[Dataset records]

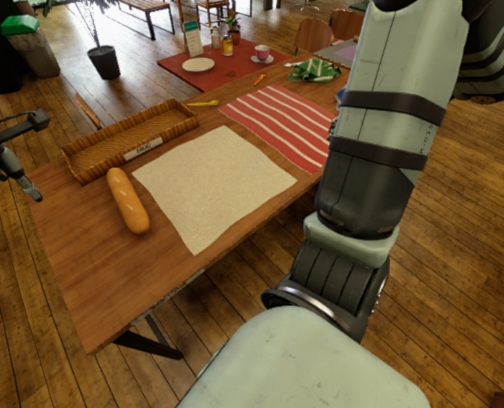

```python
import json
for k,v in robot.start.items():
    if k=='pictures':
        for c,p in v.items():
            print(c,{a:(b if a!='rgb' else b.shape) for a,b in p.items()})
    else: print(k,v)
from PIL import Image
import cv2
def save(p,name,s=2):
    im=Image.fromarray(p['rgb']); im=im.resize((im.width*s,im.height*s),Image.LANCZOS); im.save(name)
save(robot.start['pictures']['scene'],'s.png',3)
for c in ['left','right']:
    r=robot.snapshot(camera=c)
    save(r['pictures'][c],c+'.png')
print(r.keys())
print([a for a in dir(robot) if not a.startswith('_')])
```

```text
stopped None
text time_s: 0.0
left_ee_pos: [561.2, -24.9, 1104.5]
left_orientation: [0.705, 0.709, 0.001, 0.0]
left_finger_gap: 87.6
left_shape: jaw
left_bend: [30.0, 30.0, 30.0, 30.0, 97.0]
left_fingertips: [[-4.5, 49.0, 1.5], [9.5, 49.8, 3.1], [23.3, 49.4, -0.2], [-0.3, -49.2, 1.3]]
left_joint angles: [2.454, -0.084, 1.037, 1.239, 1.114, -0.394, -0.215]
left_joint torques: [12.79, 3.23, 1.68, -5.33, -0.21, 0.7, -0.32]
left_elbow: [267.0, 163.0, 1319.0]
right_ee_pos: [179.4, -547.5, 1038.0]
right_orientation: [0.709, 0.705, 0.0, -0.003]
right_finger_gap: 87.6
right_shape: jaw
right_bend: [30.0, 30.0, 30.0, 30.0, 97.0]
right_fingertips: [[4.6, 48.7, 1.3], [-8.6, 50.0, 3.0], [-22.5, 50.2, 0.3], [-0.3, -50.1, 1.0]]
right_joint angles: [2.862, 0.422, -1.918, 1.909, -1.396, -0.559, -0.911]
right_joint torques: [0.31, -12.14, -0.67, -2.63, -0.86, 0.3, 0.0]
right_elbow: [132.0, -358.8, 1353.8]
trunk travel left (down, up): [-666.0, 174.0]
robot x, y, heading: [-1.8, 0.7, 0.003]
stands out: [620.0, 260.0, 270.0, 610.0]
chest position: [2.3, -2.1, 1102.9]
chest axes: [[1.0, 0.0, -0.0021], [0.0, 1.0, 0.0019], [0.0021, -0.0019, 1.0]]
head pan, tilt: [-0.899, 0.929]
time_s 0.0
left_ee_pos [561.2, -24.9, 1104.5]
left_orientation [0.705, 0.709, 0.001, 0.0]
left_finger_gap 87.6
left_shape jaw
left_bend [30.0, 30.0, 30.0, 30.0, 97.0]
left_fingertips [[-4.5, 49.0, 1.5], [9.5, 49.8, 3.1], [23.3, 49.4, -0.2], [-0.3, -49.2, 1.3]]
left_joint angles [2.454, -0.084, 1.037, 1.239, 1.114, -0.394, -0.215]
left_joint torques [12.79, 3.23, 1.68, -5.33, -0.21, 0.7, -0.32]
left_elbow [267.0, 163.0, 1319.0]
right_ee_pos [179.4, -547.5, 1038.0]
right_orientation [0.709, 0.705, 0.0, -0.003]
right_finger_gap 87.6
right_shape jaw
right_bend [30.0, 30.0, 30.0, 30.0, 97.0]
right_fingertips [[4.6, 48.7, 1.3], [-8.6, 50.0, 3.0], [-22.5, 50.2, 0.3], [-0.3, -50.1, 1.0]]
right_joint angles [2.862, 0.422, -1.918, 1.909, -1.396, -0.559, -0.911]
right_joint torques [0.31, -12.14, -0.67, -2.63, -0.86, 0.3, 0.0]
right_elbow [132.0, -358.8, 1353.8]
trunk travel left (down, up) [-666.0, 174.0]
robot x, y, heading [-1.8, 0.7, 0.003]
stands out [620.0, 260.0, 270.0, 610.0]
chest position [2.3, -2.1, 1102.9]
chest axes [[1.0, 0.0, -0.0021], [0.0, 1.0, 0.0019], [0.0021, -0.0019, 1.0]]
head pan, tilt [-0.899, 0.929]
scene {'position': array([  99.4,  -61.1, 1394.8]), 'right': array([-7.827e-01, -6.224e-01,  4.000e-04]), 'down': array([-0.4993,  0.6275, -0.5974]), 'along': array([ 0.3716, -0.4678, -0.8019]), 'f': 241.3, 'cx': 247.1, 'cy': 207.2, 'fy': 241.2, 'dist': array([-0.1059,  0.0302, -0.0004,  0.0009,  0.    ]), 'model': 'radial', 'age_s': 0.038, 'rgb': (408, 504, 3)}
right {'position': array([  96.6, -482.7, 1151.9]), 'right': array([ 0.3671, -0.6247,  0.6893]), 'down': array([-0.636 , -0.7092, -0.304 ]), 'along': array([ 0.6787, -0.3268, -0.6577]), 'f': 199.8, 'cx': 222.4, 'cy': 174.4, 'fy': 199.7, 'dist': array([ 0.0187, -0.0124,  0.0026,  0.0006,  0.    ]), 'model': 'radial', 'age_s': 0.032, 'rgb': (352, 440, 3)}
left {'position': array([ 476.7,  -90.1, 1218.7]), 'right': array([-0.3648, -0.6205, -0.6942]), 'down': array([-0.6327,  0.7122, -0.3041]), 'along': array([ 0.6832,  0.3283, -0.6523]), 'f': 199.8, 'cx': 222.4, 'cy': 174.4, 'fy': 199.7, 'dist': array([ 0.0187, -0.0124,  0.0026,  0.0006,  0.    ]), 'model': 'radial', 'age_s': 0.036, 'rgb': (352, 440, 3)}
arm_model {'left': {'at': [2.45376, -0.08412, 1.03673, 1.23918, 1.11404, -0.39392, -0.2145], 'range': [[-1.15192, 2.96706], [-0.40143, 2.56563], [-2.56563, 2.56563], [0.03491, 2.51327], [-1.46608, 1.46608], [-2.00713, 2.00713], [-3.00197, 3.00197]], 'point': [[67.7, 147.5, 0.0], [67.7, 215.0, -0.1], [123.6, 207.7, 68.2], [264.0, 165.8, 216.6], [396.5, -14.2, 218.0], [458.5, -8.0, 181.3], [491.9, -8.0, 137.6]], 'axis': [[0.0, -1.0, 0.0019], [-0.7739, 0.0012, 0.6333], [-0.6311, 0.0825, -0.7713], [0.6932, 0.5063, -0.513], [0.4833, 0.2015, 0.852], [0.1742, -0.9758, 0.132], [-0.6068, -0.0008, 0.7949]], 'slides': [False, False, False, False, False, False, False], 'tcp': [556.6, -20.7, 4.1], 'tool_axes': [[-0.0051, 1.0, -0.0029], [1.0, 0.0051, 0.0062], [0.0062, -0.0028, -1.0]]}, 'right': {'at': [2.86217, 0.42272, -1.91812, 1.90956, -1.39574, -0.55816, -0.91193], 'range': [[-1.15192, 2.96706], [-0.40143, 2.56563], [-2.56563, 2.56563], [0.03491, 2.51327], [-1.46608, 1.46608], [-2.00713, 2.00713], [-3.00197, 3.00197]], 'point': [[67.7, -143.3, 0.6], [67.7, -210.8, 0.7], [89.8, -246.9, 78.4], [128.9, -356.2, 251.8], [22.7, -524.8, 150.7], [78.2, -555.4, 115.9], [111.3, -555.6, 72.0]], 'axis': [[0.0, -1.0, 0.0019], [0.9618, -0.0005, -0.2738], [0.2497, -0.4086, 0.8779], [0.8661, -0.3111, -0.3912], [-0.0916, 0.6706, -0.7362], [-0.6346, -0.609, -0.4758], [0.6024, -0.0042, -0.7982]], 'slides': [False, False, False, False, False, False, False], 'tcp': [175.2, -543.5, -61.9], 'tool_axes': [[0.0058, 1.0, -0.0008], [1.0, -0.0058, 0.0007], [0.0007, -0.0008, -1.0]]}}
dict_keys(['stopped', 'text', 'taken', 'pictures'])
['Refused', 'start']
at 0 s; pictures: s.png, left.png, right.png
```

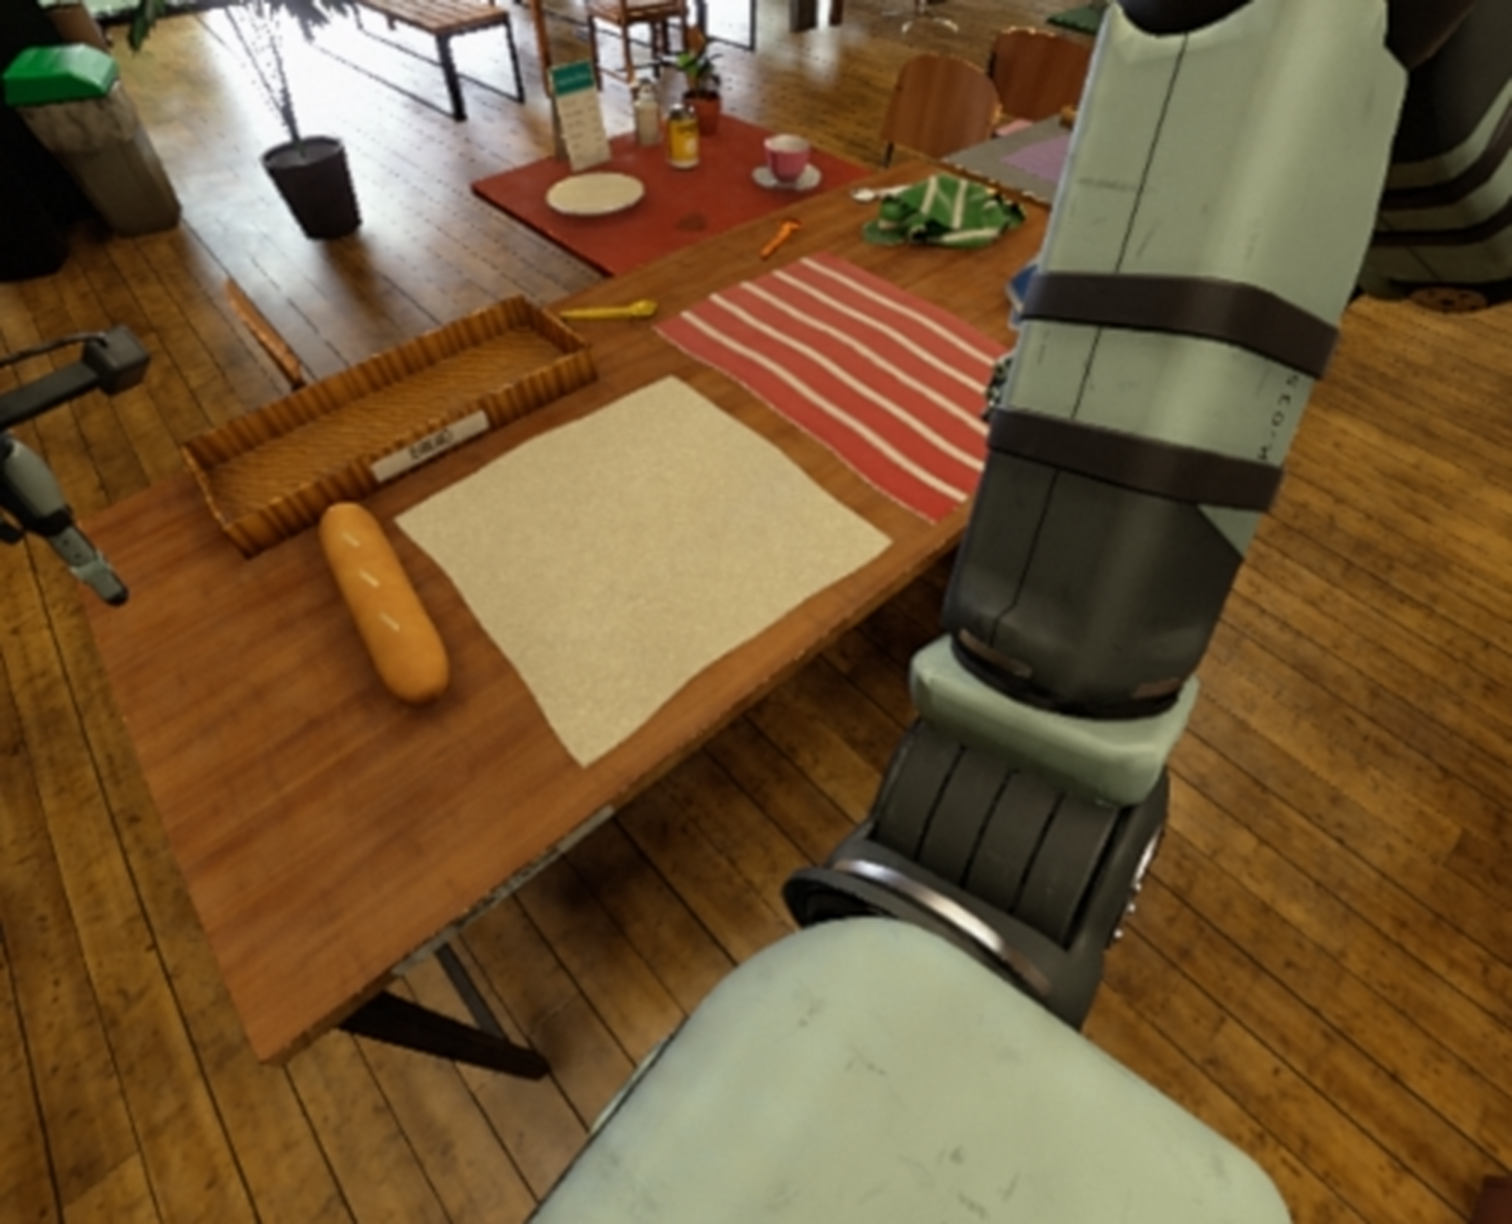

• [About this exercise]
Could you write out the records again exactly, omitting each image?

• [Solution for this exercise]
```python
import json
for k,v in robot.start.items():
    if k=='pictures':
        for c,p in v.items():
            print(c,{a:(b if a!='rgb' else b.shape) for a,b in p.items()})
    else: print(k,v)
from PIL import Image
import cv2
def save(p,name,s=2):
    im=Image.fromarray(p['rgb']); im=im.resize((im.width*s,im.height*s),Image.LANCZOS); im.save(name)
save(robot.start['pictures']['scene'],'s.png',3)
for c in ['left','right']:
    r=robot.snapshot(camera=c)
    save(r['pictures'][c],c+'.png')
print(r.keys())
print([a for a in dir(robot) if not a.startswith('_')])
```

```text
stopped None
text time_s: 0.0
left_ee_pos: [561.2, -24.9, 1104.5]
left_orientation: [0.705, 0.709, 0.001, 0.0]
left_finger_gap: 87.6
left_shape: jaw
left_bend: [30.0, 30.0, 30.0, 30.0, 97.0]
left_fingertips: [[-4.5, 49.0, 1.5], [9.5, 49.8, 3.1], [23.3, 49.4, -0.2], [-0.3, -49.2, 1.3]]
left_joint angles: [2.454, -0.084, 1.037, 1.239, 1.114, -0.394, -0.215]
left_joint torques: [12.79, 3.23, 1.68, -5.33, -0.21, 0.7, -0.32]
left_elbow: [267.0, 163.0, 1319.0]
right_ee_pos: [179.4, -547.5, 1038.0]
right_orientation: [0.709, 0.705, 0.0, -0.003]
right_finger_gap: 87.6
right_shape: jaw
right_bend: [30.0, 30.0, 30.0, 30.0, 97.0]
right_fingertips: [[4.6, 48.7, 1.3], [-8.6, 50.0, 3.0], [-22.5, 50.2, 0.3], [-0.3, -50.1, 1.0]]
right_joint angles: [2.862, 0.422, -1.918, 1.909, -1.396, -0.559, -0.911]
right_joint torques: [0.31, -12.14, -0.67, -2.63, -0.86, 0.3, 0.0]
right_elbow: [132.0, -358.8, 1353.8]
trunk travel left (down, up): [-666.0, 174.0]
robot x, y, heading: [-1.8, 0.7, 0.003]
stands out: [620.0, 260.0, 270.0, 610.0]
chest position: [2.3, -2.1, 1102.9]
chest axes: [[1.0, 0.0, -0.0021], [0.0, 1.0, 0.0019], [0.0021, -0.0019, 1.0]]
head pan, tilt: [-0.899, 0.929]
time_s 0.0
left_ee_pos [561.2, -24.9, 1104.5]
left_orientation [0.705, 0.709, 0.001, 0.0]
left_finger_gap 87.6
left_shape jaw
left_bend [30.0, 30.0, 30.0, 30.0, 97.0]
left_fingertips [[-4.5, 49.0, 1.5], [9.5, 49.8, 3.1], [23.3, 49.4, -0.2], [-0.3, -49.2, 1.3]]
left_joint angles [2.454, -0.084, 1.037, 1.239, 1.114, -0.394, -0.215]
left_joint torques [12.79, 3.23, 1.68, -5.33, -0.21, 0.7, -0.32]
left_elbow [267.0, 163.0, 1319.0]
right_ee_pos [179.4, -547.5, 1038.0]
right_orientation [0.709, 0.705, 0.0, -0.003]
right_finger_gap 87.6
right_shape jaw
right_bend [30.0, 30.0, 30.0, 30.0, 97.0]
right_fingertips [[4.6, 48.7, 1.3], [-8.6, 50.0, 3.0], [-22.5, 50.2, 0.3], [-0.3, -50.1, 1.0]]
right_joint angles [2.862, 0.422, -1.918, 1.909, -1.396, -0.559, -0.911]
right_joint torques [0.31, -12.14, -0.67, -2.63, -0.86, 0.3, 0.0]
right_elbow [132.0, -358.8, 1353.8]
trunk travel left (down, up) [-666.0, 174.0]
robot x, y, heading [-1.8, 0.7, 0.003]
stands out [620.0, 260.0, 270.0, 610.0]
chest position [2.3, -2.1, 1102.9]
chest axes [[1.0, 0.0, -0.0021], [0.0, 1.0, 0.0019], [0.0021, -0.0019, 1.0]]
head pan, tilt [-0.899, 0.929]
scene {'position': array([  99.4,  -61.1, 1394.8]), 'right': array([-7.827e-01, -6.224e-01,  4.000e-04]), 'down': array([-0.4993,  0.6275, -0.5974]), 'along': array([ 0.3716, -0.4678, -0.8019]), 'f': 241.3, 'cx': 247.1, 'cy': 207.2, 'fy': 241.2, 'dist': array([-0.1059,  0.0302, -0.0004,  0.0009,  0.    ]), 'model': 'radial', 'age_s': 0.038, 'rgb': (408, 504, 3)}
right {'position': array([  96.6, -482.7, 1151.9]), 'right': array([ 0.3671, -0.6247,  0.6893]), 'down': array([-0.636 , -0.7092, -0.304 ]), 'along': array([ 0.6787, -0.3268, -0.6577]), 'f': 199.8, 'cx': 222.4, 'cy': 174.4, 'fy': 199.7, 'dist': array([ 0.0187, -0.0124,  0.0026,  0.0006,  0.    ]), 'model': 'radial', 'age_s': 0.032, 'rgb': (352, 440, 3)}
left {'position': array([ 476.7,  -90.1, 1218.7]), 'right': array([-0.3648, -0.6205, -0.6942]), 'down': array([-0.6327,  0.7122, -0.3041]), 'along': array([ 0.6832,  0.3283, -0.6523]), 'f': 199.8, 'cx': 222.4, 'cy': 174.4, 'fy': 199.7, 'dist': array([ 0.0187, -0.0124,  0.0026,  0.0006,  0.    ]), 'model': 'radial', 'age_s': 0.036, 'rgb': (352, 440, 3)}
arm_model {'left': {'at': [2.45376, -0.08412, 1.03673, 1.23918, 1.11404, -0.39392, -0.2145], 'range': [[-1.15192, 2.96706], [-0.40143, 2.56563], [-2.56563, 2.56563], [0.03491, 2.51327], [-1.46608, 1.46608], [-2.00713, 2.00713], [-3.00197, 3.00197]], 'point': [[67.7, 147.5, 0.0], [67.7, 215.0, -0.1], [123.6, 207.7, 68.2], [264.0, 165.8, 216.6], [396.5, -14.2, 218.0], [458.5, -8.0, 181.3], [491.9, -8.0, 137.6]], 'axis': [[0.0, -1.0, 0.0019], [-0.7739, 0.0012, 0.6333], [-0.6311, 0.0825, -0.7713], [0.6932, 0.5063, -0.513], [0.4833, 0.2015, 0.852], [0.1742, -0.9758, 0.132], [-0.6068, -0.0008, 0.7949]], 'slides': [False, False, False, False, False, False, False], 'tcp': [556.6, -20.7, 4.1], 'tool_axes': [[-0.0051, 1.0, -0.0029], [1.0, 0.0051, 0.0062], [0.0062, -0.0028, -1.0]]}, 'right': {'at': [2.86217, 0.42272, -1.91812, 1.90956, -1.39574, -0.55816, -0.91193], 'range': [[-1.15192, 2.96706], [-0.40143, 2.56563], [-2.56563, 2.56563], [0.03491, 2.51327], [-1.46608, 1.46608], [-2.00713, 2.00713], [-3.00197, 3.00197]], 'point': [[67.7, -143.3, 0.6], [67.7, -210.8, 0.7], [89.8, -246.9, 78.4], [128.9, -356.2, 251.8], [22.7, -524.8, 150.7], [78.2, -555.4, 115.9], [111.3, -555.6, 72.0]], 'axis': [[0.0, -1.0, 0.0019], [0.9618, -0.0005, -0.2738], [0.2497, -0.4086, 0.8779], [0.8661, -0.3111, -0.3912], [-0.0916, 0.6706, -0.7362], [-0.6346, -0.609, -0.4758], [0.6024, -0.0042, -0.7982]], 'slides': [False, False, False, False, False, False, False], 'tcp': [175.2, -543.5, -61.9], 'tool_axes': [[0.0058, 1.0, -0.0008], [1.0, -0.0058, 0.0007], [0.0007, -0.0008, -1.0]]}}
dict_keys(['stopped', 'text', 'taken', 'pictures'])
['Refused', 'start']
at 0 s; pictures: s.png, left.png, right.png
```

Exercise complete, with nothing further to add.